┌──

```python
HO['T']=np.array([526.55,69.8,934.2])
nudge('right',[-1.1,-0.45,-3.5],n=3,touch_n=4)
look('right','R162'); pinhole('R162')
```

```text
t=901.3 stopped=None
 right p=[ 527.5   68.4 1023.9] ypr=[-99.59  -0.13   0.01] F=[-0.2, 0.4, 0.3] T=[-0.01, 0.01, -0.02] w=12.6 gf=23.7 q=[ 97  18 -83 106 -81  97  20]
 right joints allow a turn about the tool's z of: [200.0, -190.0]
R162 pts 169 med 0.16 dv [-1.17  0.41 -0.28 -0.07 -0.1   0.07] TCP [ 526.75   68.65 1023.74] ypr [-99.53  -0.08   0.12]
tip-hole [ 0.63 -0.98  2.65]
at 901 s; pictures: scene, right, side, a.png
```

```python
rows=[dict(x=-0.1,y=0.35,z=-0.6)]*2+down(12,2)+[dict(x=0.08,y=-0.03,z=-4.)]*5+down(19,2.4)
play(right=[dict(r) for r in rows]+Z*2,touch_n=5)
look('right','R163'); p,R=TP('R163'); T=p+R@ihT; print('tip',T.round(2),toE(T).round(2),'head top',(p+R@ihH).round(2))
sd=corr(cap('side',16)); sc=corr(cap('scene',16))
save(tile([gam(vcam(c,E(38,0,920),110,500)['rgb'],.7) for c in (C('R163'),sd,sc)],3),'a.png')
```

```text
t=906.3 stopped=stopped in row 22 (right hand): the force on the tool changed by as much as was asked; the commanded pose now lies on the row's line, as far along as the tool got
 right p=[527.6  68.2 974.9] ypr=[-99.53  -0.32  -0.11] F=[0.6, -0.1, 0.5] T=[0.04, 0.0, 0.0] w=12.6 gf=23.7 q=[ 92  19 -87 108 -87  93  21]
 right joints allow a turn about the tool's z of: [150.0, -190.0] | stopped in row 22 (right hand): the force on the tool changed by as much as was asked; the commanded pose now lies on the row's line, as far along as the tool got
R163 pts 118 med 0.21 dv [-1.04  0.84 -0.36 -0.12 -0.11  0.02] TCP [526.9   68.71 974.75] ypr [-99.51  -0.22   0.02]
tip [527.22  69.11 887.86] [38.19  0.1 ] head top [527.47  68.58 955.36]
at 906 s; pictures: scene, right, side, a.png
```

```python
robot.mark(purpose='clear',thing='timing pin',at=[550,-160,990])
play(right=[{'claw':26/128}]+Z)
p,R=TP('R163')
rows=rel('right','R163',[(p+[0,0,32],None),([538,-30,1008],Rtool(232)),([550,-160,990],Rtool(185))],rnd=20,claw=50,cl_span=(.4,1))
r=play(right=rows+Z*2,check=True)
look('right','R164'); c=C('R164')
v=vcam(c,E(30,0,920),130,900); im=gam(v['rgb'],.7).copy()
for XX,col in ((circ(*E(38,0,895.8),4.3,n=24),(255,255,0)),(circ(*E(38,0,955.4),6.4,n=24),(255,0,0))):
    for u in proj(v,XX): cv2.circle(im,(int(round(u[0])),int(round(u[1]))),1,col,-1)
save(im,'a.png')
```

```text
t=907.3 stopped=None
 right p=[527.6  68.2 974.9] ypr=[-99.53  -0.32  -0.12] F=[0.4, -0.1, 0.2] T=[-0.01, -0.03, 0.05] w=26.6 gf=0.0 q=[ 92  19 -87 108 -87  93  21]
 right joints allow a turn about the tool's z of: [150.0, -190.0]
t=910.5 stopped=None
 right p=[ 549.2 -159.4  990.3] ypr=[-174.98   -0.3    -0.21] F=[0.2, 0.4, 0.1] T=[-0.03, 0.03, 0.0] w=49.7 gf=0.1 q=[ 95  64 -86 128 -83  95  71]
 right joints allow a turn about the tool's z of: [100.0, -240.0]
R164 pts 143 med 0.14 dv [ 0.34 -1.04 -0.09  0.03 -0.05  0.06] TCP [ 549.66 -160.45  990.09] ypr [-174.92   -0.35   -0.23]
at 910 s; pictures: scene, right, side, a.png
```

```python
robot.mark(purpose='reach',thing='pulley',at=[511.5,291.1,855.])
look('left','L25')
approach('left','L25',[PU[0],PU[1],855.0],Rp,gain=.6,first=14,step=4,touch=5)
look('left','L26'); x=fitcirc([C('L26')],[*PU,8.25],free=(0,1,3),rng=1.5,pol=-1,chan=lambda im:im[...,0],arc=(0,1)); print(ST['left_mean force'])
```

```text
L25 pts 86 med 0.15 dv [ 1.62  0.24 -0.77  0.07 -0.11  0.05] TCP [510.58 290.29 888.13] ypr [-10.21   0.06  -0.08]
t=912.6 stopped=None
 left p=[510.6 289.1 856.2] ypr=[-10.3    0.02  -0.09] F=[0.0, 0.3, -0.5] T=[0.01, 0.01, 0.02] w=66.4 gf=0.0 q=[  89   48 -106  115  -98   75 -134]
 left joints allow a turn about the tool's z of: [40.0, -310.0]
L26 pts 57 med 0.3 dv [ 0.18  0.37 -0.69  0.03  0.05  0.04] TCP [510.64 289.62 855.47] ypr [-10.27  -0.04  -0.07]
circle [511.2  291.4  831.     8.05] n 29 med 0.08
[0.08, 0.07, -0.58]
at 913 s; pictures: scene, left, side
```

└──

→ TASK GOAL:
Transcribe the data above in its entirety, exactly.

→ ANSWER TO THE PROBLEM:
```python
HO['T']=np.array([526.55,69.8,934.2])
nudge('right',[-1.1,-0.45,-3.5],n=3,touch_n=4)
look('right','R162'); pinhole('R162')
```

```text
t=901.3 stopped=None
 right p=[ 527.5   68.4 1023.9] ypr=[-99.59  -0.13   0.01] F=[-0.2, 0.4, 0.3] T=[-0.01, 0.01, -0.02] w=12.6 gf=23.7 q=[ 97  18 -83 106 -81  97  20]
 right joints allow a turn about the tool's z of: [200.0, -190.0]
R162 pts 169 med 0.16 dv [-1.17  0.41 -0.28 -0.07 -0.1   0.07] TCP [ 526.75   68.65 1023.74] ypr [-99.53  -0.08   0.12]
tip-hole [ 0.63 -0.98  2.65]
at 901 s; pictures: scene, right, side, a.png
```

```python
rows=[dict(x=-0.1,y=0.35,z=-0.6)]*2+down(12,2)+[dict(x=0.08,y=-0.03,z=-4.)]*5+down(19,2.4)
play(right=[dict(r) for r in rows]+Z*2,touch_n=5)
look('right','R163'); p,R=TP('R163'); T=p+R@ihT; print('tip',T.round(2),toE(T).round(2),'head top',(p+R@ihH).round(2))
sd=corr(cap('side',16)); sc=corr(cap('scene',16))
save(tile([gam(vcam(c,E(38,0,920),110,500)['rgb'],.7) for c in (C('R163'),sd,sc)],3),'a.png')
```

```text
t=906.3 stopped=stopped in row 22 (right hand): the force on the tool changed by as much as was asked; the commanded pose now lies on the row's line, as far along as the tool got
 right p=[527.6  68.2 974.9] ypr=[-99.53  -0.32  -0.11] F=[0.6, -0.1, 0.5] T=[0.04, 0.0, 0.0] w=12.6 gf=23.7 q=[ 92  19 -87 108 -87  93  21]
 right joints allow a turn about the tool's z of: [150.0, -190.0] | stopped in row 22 (right hand): the force on the tool changed by as much as was asked; the commanded pose now lies on the row's line, as far along as the tool got
R163 pts 118 med 0.21 dv [-1.04  0.84 -0.36 -0.12 -0.11  0.02] TCP [526.9   68.71 974.75] ypr [-99.51  -0.22   0.02]
tip [527.22  69.11 887.86] [38.19  0.1 ] head top [527.47  68.58 955.36]
at 906 s; pictures: scene, right, side, a.png
```

```python
robot.mark(purpose='clear',thing='timing pin',at=[550,-160,990])
play(right=[{'claw':26/128}]+Z)
p,R=TP('R163')
rows=rel('right','R163',[(p+[0,0,32],None),([538,-30,1008],Rtool(232)),([550,-160,990],Rtool(185))],rnd=20,claw=50,cl_span=(.4,1))
r=play(right=rows+Z*2,check=True)
look('right','R164'); c=C('R164')
v=vcam(c,E(30,0,920),130,900); im=gam(v['rgb'],.7).copy()
for XX,col in ((circ(*E(38,0,895.8),4.3,n=24),(255,255,0)),(circ(*E(38,0,955.4),6.4,n=24),(255,0,0))):
    for u in proj(v,XX): cv2.circle(im,(int(round(u[0])),int(round(u[1]))),1,col,-1)
save(im,'a.png')
```

```text
t=907.3 stopped=None
 right p=[527.6  68.2 974.9] ypr=[-99.53  -0.32  -0.12] F=[0.4, -0.1, 0.2] T=[-0.01, -0.03, 0.05] w=26.6 gf=0.0 q=[ 92  19 -87 108 -87  93  21]
 right joints allow a turn about the tool's z of: [150.0, -190.0]
t=910.5 stopped=None
 right p=[ 549.2 -159.4  990.3] ypr=[-174.98   -0.3    -0.21] F=[0.2, 0.4, 0.1] T=[-0.03, 0.03, 0.0] w=49.7 gf=0.1 q=[ 95  64 -86 128 -83  95  71]
 right joints allow a turn about the tool's z of: [100.0, -240.0]
R164 pts 143 med 0.14 dv [ 0.34 -1.04 -0.09  0.03 -0.05  0.06] TCP [ 549.66 -160.45  990.09] ypr [-174.92   -0.35   -0.23]
at 910 s; pictures: scene, right, side, a.png
```

```python
robot.mark(purpose='reach',thing='pulley',at=[511.5,291.1,855.])
look('left','L25')
approach('left','L25',[PU[0],PU[1],855.0],Rp,gain=.6,first=14,step=4,touch=5)
look('left','L26'); x=fitcirc([C('L26')],[*PU,8.25],free=(0,1,3),rng=1.5,pol=-1,chan=lambda im:im[...,0],arc=(0,1)); print(ST['left_mean force'])
```

```text
L25 pts 86 med 0.15 dv [ 1.62  0.24 -0.77  0.07 -0.11  0.05] TCP [510.58 290.29 888.13] ypr [-10.21   0.06  -0.08]
t=912.6 stopped=None
 left p=[510.6 289.1 856.2] ypr=[-10.3    0.02  -0.09] F=[0.0, 0.3, -0.5] T=[0.01, 0.01, 0.02] w=66.4 gf=0.0 q=[  89   48 -106  115  -98   75 -134]
 left joints allow a turn about the tool's z of: [40.0, -310.0]
L26 pts 57 med 0.3 dv [ 0.18  0.37 -0.69  0.03  0.05  0.04] TCP [510.64 289.62 855.47] ypr [-10.27  -0.04  -0.07]
circle [511.2  291.4  831.     8.05] n 29 med 0.08
[0.08, 0.07, -0.58]
at 913 s; pictures: scene, left, side
```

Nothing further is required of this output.